Все это, однако, не мешает и не должно мешать успеху г. Горького. Быть может, в числе тех десятков тысяч, которые в несколько месяцев расхватали экземпляры его рассказов, и многие читают его с тем специальным интересом, с каким Варенька Олесова упивается французскими «злодеями». Но есть и иные. Они скажут вместе с незнакомцем в «Читателе»: «Где у него (современного человека) те идеалы, ради которых он пошел бы на подвиг? Вот почему живется так бедно и скучно, вот почему обессилел в человеке дух творчества… Некоторые слепо ищут чего-то, что, окрыляя ум, восстановите бы веру людей в самих себя. Часто идут не в ту строну, где хранится все вечное, объединяющее людей, где живет Бог… Те, которые ошибаются в путях к истине, – погибнут!

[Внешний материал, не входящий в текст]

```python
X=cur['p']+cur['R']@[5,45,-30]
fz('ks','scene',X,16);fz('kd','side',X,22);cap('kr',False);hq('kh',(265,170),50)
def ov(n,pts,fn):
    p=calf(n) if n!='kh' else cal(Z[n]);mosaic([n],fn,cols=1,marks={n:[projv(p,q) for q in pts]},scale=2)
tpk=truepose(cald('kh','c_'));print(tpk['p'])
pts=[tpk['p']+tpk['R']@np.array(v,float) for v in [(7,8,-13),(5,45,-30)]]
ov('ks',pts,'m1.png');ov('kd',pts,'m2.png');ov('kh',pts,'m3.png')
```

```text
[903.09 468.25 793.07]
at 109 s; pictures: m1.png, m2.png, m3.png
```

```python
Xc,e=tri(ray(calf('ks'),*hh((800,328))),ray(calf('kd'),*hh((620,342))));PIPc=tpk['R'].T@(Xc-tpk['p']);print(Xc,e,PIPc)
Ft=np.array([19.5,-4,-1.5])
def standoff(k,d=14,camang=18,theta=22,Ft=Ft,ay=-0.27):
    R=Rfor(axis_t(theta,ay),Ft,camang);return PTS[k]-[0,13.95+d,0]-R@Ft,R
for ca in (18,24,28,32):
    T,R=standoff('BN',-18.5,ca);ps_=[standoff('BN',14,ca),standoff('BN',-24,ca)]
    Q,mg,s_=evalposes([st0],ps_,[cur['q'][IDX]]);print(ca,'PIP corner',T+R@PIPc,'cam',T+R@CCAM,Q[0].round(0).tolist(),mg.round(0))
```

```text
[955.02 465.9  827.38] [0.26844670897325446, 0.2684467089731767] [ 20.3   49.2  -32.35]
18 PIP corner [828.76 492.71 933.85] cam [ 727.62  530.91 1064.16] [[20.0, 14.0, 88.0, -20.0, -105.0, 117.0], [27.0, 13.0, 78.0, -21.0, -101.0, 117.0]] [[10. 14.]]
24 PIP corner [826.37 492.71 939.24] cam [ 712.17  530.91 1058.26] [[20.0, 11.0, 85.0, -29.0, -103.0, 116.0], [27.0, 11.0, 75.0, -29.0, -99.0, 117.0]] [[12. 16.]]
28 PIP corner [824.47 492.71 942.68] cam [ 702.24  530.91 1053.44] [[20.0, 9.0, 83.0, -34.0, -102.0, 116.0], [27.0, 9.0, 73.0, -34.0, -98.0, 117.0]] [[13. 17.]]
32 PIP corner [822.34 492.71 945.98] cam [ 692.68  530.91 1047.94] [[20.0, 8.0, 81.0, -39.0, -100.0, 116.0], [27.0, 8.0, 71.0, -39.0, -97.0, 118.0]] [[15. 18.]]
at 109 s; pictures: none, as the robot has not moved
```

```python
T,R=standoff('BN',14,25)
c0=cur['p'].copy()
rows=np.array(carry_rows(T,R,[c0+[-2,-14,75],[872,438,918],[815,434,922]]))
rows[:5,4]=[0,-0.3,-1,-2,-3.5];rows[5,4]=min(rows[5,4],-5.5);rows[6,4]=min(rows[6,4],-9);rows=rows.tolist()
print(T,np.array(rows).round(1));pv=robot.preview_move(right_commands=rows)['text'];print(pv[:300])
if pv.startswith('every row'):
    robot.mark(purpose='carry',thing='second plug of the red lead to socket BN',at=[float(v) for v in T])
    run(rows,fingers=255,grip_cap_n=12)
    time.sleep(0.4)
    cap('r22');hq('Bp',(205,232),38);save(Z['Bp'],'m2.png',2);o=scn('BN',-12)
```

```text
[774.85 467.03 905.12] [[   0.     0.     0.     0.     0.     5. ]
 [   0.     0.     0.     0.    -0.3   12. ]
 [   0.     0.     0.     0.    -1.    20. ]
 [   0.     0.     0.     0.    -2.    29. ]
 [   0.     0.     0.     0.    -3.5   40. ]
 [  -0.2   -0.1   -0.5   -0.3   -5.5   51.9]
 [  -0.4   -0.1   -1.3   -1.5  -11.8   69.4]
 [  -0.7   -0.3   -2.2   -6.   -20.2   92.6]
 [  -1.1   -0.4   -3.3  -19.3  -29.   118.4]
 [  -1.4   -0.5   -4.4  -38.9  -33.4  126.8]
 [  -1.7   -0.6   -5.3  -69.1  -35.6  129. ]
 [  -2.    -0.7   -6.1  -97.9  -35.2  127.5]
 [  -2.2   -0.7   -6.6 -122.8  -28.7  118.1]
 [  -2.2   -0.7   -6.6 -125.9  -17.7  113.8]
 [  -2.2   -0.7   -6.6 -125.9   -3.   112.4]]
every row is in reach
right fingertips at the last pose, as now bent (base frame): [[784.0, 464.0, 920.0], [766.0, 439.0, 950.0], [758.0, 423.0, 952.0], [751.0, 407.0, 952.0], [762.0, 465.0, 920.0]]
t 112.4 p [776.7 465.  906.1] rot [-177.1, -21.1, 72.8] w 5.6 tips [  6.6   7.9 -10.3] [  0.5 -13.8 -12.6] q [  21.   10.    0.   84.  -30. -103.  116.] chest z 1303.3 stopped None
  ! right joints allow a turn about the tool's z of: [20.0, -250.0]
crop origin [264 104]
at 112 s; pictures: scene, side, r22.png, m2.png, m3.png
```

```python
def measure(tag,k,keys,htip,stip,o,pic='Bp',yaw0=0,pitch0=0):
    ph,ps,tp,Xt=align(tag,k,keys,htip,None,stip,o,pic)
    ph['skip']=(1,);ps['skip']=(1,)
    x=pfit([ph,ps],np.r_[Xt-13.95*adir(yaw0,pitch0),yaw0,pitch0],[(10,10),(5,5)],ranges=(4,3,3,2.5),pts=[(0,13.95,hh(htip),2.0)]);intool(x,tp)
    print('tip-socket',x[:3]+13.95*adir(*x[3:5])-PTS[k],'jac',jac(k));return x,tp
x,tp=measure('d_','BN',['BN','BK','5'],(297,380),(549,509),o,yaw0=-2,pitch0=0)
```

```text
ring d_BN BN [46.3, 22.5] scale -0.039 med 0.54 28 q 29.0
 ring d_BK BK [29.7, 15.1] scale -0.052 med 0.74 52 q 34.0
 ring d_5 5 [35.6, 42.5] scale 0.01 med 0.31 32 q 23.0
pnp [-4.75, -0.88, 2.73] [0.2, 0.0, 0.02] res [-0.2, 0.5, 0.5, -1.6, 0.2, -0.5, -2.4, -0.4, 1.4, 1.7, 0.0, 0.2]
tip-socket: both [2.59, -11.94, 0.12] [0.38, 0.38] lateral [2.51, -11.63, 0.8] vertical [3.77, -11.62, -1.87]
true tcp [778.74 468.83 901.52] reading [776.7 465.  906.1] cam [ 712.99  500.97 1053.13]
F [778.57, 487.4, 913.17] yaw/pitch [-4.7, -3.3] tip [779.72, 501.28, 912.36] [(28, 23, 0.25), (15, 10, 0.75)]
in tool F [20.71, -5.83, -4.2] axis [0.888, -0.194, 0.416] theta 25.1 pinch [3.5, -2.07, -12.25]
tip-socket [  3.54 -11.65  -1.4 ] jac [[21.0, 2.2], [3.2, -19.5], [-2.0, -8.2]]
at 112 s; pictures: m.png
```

Пускай, не нужно им мешать, не стоит их жалеть – людей много! Важно стремление, важно желание найти Бога». К этому, кроме выше сделанной оговорки, можно прибавить следующее: людей много, это верно, и между ними много таких, о гибели которых никто не пожалеет. Но людей, ищущих «путей к истине» и желающих «восстановить веру людей в самих себя», вовсе не много. И между ними еще меньше талантливых людей слова…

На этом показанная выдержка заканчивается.